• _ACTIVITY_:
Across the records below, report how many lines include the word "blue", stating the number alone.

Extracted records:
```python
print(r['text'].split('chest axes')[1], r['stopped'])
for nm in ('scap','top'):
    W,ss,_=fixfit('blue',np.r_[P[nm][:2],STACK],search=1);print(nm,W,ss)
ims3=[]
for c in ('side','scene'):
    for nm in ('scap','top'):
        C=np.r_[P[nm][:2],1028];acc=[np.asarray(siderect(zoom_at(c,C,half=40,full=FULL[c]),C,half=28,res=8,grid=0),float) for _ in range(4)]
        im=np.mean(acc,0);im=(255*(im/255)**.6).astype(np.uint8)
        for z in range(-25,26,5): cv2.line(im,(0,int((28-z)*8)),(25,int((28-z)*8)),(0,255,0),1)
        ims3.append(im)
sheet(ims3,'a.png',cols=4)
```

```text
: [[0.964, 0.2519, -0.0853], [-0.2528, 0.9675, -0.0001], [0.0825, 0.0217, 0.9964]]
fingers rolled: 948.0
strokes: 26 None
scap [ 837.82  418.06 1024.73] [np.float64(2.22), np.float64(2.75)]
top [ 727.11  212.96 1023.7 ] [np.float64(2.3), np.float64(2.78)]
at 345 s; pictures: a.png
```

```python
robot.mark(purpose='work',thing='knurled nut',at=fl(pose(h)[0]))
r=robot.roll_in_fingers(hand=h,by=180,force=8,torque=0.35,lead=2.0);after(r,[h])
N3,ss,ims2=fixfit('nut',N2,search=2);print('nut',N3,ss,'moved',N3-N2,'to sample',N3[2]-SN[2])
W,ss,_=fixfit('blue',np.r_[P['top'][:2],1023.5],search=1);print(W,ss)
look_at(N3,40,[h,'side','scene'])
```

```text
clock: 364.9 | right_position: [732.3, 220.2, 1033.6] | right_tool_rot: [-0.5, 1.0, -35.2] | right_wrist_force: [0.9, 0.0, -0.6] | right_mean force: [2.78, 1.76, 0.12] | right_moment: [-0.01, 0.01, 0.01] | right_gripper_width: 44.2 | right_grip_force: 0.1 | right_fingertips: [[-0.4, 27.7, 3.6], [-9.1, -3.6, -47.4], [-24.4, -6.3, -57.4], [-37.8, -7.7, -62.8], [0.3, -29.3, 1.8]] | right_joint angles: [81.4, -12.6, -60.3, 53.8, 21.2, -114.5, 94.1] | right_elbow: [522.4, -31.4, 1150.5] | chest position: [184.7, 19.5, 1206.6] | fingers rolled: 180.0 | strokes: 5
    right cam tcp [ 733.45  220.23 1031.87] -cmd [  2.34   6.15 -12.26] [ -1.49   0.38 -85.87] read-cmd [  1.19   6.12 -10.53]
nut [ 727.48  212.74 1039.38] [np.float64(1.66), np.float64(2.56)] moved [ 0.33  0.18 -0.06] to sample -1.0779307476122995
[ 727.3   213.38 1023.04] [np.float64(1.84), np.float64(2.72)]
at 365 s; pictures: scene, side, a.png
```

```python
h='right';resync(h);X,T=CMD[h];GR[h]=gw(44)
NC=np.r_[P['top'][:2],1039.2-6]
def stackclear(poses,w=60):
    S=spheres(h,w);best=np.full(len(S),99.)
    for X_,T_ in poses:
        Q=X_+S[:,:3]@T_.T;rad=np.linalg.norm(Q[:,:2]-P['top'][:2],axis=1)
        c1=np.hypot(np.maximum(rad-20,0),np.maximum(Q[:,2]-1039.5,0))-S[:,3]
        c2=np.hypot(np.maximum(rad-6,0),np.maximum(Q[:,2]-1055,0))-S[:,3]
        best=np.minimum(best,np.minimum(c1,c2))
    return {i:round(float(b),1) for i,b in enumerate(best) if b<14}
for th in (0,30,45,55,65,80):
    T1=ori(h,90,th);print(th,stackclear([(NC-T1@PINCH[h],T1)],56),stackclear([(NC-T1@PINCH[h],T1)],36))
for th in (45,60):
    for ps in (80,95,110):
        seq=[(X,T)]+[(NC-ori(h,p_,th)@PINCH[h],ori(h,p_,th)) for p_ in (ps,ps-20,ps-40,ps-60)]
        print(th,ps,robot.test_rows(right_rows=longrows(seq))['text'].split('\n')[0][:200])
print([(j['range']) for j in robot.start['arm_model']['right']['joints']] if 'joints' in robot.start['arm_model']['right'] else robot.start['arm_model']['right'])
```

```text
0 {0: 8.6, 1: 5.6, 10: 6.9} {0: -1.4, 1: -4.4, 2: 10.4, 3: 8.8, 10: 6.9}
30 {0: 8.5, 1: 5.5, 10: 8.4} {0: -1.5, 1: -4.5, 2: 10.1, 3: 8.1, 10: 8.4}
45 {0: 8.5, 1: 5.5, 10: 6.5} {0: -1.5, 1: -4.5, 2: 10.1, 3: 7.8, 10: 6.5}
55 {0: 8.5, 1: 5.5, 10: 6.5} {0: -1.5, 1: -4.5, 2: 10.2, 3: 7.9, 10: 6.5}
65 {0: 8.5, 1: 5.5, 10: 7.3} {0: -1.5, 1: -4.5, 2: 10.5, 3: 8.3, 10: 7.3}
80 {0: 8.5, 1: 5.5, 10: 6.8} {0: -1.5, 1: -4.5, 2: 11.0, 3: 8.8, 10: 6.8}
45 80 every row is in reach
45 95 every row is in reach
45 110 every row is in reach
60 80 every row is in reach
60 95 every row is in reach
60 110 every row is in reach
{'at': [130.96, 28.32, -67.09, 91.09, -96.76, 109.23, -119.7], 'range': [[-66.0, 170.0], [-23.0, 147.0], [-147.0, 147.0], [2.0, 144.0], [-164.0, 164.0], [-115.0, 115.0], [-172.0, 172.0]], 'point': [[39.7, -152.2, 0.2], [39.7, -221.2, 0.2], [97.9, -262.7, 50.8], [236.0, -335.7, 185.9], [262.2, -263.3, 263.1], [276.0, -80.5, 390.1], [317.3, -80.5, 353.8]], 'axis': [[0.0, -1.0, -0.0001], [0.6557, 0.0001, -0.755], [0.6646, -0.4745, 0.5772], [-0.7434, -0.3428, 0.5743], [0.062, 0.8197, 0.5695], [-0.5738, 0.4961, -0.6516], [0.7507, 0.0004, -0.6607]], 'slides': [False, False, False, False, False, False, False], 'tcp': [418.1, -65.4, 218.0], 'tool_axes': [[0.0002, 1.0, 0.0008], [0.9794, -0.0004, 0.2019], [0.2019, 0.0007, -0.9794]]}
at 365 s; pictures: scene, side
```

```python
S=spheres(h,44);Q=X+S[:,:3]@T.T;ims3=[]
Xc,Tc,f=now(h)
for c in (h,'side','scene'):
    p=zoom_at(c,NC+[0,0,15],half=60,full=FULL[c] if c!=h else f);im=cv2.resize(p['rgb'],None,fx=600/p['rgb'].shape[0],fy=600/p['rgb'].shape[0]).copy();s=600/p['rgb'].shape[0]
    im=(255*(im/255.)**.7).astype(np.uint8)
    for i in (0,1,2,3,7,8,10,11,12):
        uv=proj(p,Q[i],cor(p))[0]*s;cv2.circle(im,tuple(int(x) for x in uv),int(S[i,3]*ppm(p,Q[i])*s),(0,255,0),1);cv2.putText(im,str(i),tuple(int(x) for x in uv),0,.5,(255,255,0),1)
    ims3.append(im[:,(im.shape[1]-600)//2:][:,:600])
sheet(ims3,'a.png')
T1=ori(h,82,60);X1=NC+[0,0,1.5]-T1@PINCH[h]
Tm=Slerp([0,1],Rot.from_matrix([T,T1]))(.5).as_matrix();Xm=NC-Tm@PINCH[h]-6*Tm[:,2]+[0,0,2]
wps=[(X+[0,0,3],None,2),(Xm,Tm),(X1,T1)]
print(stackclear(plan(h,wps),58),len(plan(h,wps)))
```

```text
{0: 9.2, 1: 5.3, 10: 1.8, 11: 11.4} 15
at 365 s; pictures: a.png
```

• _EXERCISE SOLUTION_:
2